To Buy or Not to Buy – That is the Question
Based on economic research, experts believe that the price of houses will increase by only around half the inflation rate over the next five years.
But how would buying a property with 100% equity compare to buying with a 100% mortgage bond, as opposed to renting the same property at a market dependent rental price?
In other words, which of these investment options would save you the most money or yield the greatest return on investment (ROI).
Buy, Borrow or Rent
Home equity is calculated by subtracting the mortgage balance you still owe on your house from the market value of the house, which, according to economists, will increase or appreciate over time. Therefore, in a hypothetical situation where you have 100% equity in your home, you would own the property in full, after paying for it out of your own pocket.
On the other hand, if you don’t have access to this calibre of ready money – as is the case with most of us – you could take out a mortgage bond, which is essentially a loan to finance the purchase of your home. How this works is your new home serves as collateral, so the bank can repossess it, sell it and keep the cash, if you don’t pay back the loan, with interest of course.
Subsequently, in a situation where you take out a 100% mortgage bond, you would receive a loan amount equivalent to the market value of the home you want, then you would purchase it with this. Thereafter, you would pay back the loan via monthly mortgage payments, at a variable interest rate.
Weighed and Found Wanting
Financial analysis shows that if you were to buy property with 100% equity and sell after 5 years, not only would you be getting a roof over your head, but it would also likely yield a significant cash flow for you. This makes sense, considering how property has been known to appreciate over time.

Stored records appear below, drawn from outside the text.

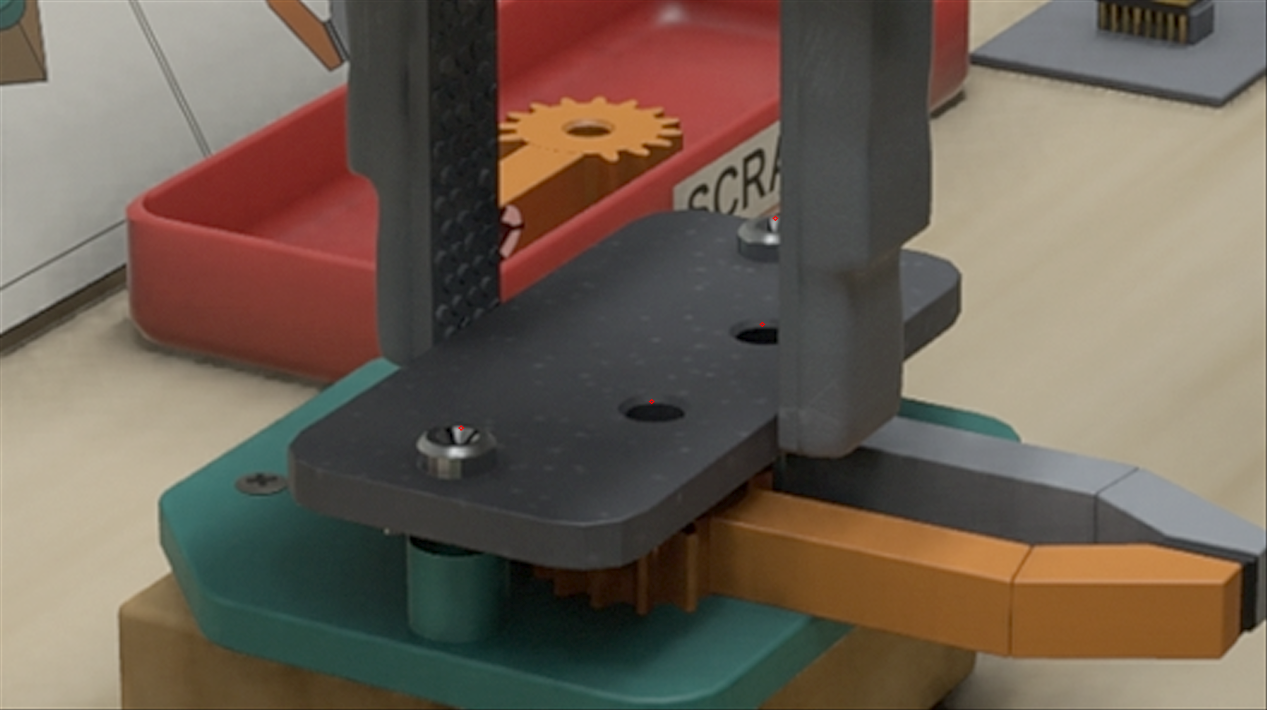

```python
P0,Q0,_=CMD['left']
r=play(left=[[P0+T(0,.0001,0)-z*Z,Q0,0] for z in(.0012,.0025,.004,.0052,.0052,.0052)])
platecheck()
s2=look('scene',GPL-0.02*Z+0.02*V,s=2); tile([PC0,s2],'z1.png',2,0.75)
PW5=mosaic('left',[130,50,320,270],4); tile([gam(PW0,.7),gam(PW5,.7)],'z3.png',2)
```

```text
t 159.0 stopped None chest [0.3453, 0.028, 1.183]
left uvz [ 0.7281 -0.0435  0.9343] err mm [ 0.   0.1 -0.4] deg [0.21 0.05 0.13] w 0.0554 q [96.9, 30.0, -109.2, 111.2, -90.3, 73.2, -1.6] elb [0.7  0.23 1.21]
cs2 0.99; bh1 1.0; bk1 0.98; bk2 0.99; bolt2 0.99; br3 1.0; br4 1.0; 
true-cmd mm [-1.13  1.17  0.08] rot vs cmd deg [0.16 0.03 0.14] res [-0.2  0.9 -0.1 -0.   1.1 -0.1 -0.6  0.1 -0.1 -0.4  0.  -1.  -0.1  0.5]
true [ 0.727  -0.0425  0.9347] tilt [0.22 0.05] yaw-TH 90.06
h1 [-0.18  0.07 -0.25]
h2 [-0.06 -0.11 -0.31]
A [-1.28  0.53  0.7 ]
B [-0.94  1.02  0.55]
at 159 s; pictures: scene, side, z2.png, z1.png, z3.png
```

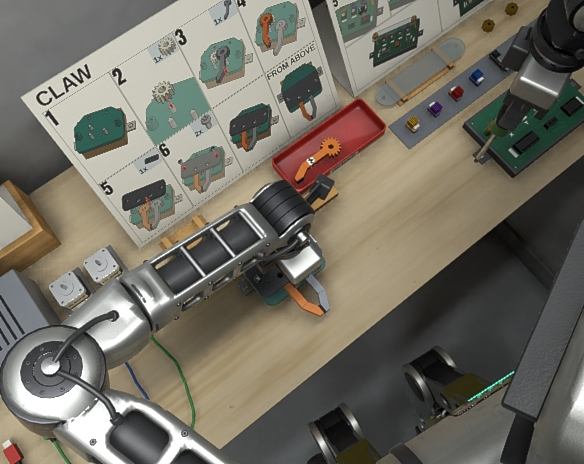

In contrast to this positive outcome, estimates show that buying a property with a 100% mortgage bond would likely result in an excessive outflow of cash from your precious piggybank. This too seems realistic, as you would have to repay the loan with interest.
From the perspective of economics, taking out a mortgage bond for the purpose of owning a property after 20 years of mortgage payments, would probably result in you losing more money, than if you were to simply rent.
The House Key to Motivation
Your motivation for wanting to buy rather than rent may be that you don’t want to inadvertently make the landlord rich or ‘assist’ them in paying off their bond, thereby helping them become a proud homeowner, while you remain a ‘property-less’ renter.
Then again, from an economic stance, buying property with the help of a mortgage bond would mean you are making your bank even richer, out of your own rapidly emptying pocket.
So, overall what sort of returns can you reasonably expect from each of these investments? Simply put, a rand received today is worth more than a rand received in 5 years’ time.
Truth is Stranger than Estimation
Clearly, there is little difference between renting and buying with 100% equity. However, once you begin to borrow, you are likely to make a greater loss.
However, considering how changeable the residential property cycle is, who’s to know if rent prices won’t suddenly shoot up over the years or, if your property won’t depreciate, leaving you as either an eternal tenant and penniless at that, or the owner of real estate of little worth. Conversely, perhaps your property will be worth a small fortune in the future, making all those years of mortgage instalments worthwhile.
In closing, one must remember this is a purely financial analysis. In reality, consumers don’t always make rational decisions, while some circumstances are simply beyond one’s control, and even economists can’t deny this.